Glory on a Bike


Rode for the glory

The 127 mph on a bike with Godzilla gearing was a popular story I linked to this weekend. Also, the swagger in that pose, and jersey. The photos and text are from a 1965 report about a daredevil cyclists José Meiffret, who reached a fantastic speed.

Herr Heinemann had painstakingly measured off the official kilometer. Half a dozen timekeepers of the International Timing Association were fiddling with their electrical equipment. Captain Dalicampt of the French occupation forces deployed his men at strategic points along the cleared Autobahn. Chief Schefold of the federal highway department dispatched a sweeper crew. Adolf Zimber lovingly wiped a bit of invisible dirt off the windshield of his massive Mercedes. Reporters were asking questions, scribbling notes. A photographer was angling for a shot. José Meiffret was about to start his Date with Death.

fast bike

A monstrous 130 tooth chainring connected to a 15

In his jersey pocket Meiffret carried a note that said

In case of fatal accident, I beg of the spectators not to feel sorry for me. I am a poor man, an orphan since the age of eleven, and I have suffered much. Death holds no terror for me. This record attempt is my way of expressing myself. If the doctors can do no more for me, please bury me by the side of the road where I have fallen.

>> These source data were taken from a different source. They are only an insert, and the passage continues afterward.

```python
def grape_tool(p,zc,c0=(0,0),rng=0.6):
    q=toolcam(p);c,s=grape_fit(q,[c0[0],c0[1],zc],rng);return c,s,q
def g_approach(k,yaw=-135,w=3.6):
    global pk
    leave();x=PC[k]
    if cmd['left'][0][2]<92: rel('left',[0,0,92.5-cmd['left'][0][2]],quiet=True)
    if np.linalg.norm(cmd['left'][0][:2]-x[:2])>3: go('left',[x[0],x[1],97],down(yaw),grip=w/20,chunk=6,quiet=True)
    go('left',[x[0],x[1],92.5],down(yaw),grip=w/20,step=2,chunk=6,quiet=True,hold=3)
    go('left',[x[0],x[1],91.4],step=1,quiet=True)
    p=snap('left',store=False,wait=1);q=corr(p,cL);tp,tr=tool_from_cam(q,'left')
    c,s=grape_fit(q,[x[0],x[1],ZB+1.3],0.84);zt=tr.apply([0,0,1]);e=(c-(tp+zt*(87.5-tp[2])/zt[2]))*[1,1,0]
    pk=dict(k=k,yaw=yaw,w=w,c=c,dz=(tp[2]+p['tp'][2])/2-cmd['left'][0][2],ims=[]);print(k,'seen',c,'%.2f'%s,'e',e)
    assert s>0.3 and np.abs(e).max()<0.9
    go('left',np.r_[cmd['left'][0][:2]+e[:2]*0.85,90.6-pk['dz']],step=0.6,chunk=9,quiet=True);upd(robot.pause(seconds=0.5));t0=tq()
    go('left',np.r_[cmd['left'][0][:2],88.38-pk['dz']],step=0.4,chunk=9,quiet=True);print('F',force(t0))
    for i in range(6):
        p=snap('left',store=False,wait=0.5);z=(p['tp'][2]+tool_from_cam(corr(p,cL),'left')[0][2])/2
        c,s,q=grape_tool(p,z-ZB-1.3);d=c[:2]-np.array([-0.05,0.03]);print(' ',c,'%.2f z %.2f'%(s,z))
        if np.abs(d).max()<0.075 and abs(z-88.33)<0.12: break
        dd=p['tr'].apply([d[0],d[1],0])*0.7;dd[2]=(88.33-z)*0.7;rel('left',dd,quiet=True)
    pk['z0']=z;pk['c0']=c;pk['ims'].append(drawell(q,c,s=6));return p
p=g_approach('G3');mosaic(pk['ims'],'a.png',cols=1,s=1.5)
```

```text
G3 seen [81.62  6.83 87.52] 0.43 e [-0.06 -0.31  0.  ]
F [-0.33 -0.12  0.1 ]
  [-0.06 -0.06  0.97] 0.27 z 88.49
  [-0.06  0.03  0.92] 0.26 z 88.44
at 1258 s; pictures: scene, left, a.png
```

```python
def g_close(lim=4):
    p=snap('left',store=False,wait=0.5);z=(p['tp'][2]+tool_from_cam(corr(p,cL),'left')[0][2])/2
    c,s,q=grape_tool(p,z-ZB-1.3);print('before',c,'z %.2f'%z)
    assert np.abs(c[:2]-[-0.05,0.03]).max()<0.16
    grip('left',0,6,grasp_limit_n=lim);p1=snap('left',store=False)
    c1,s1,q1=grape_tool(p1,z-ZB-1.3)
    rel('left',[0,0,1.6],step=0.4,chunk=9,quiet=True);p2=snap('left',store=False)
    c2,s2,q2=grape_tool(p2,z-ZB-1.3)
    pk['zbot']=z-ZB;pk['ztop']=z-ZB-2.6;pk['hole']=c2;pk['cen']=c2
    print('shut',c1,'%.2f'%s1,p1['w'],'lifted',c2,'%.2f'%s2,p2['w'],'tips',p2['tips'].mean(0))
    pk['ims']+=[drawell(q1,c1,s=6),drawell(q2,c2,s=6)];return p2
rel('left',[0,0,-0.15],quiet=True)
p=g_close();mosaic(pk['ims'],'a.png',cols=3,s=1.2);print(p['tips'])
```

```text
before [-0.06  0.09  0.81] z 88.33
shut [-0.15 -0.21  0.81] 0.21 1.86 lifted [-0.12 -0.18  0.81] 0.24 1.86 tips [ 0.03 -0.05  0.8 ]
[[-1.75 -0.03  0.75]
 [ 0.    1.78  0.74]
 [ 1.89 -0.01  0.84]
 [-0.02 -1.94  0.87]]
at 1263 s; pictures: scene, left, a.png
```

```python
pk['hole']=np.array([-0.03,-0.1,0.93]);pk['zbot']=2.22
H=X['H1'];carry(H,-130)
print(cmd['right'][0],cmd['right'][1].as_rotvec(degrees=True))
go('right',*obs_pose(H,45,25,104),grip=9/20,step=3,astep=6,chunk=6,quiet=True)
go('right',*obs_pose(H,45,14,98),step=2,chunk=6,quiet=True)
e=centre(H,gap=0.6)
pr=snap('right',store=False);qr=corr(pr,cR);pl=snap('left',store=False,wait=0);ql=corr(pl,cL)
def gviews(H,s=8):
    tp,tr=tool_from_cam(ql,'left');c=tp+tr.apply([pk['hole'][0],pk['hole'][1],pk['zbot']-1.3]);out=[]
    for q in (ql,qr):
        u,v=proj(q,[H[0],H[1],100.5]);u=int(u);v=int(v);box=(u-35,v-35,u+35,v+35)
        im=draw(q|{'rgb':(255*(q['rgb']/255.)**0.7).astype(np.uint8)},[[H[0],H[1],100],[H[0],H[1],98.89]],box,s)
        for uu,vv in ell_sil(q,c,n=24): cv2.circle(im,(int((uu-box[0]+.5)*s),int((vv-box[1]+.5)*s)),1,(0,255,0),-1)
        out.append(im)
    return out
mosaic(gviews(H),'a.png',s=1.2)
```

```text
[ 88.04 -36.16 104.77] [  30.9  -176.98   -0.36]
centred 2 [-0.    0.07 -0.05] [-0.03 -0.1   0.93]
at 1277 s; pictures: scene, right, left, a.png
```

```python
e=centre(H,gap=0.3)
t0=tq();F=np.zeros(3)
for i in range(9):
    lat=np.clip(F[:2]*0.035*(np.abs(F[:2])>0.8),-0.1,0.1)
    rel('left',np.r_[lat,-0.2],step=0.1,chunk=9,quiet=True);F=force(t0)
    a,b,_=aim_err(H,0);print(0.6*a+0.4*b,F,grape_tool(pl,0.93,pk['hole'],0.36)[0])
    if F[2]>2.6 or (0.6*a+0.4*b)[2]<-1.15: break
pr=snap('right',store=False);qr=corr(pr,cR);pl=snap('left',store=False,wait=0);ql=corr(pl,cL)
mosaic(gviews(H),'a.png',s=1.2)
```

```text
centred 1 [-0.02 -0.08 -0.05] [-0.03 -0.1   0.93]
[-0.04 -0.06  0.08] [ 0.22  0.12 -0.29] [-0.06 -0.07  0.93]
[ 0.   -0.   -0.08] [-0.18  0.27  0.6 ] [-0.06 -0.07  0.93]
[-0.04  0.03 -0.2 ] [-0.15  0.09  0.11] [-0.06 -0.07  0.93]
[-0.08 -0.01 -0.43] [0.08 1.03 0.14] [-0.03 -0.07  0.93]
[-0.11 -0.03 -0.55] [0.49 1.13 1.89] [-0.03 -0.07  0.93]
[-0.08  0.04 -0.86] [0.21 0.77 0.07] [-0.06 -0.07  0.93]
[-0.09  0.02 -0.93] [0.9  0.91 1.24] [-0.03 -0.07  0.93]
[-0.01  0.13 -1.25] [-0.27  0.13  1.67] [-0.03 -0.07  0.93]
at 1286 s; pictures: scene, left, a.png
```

Bob Freitas has the story byline and the original article was scanned and uploaded to Velo-Pages.

In the post-Lance era, when the fashion trend is to hide chamois underneath baggy board shorts and mute a jersey into a drab tunic, here’s how a man expressed himself on the bike 50 years ago. Meiffret went as hard as he could, suffered, and cheated death. He did it for the glory and wasn’t worried if he looked too roadie, clacked his cleats across a grocery store floor, or what his commute was like. He also didn’t self quantify on a social network, he did it by holding that bike upright, turning a gear into a record.

Meiffret’s story reminds us to say, show yourself roadie! We can see the chamois hidden underneath those baggy-board shorts. When you ride and race the road, embrace the sport, live it, and do so with a nod to its rich history.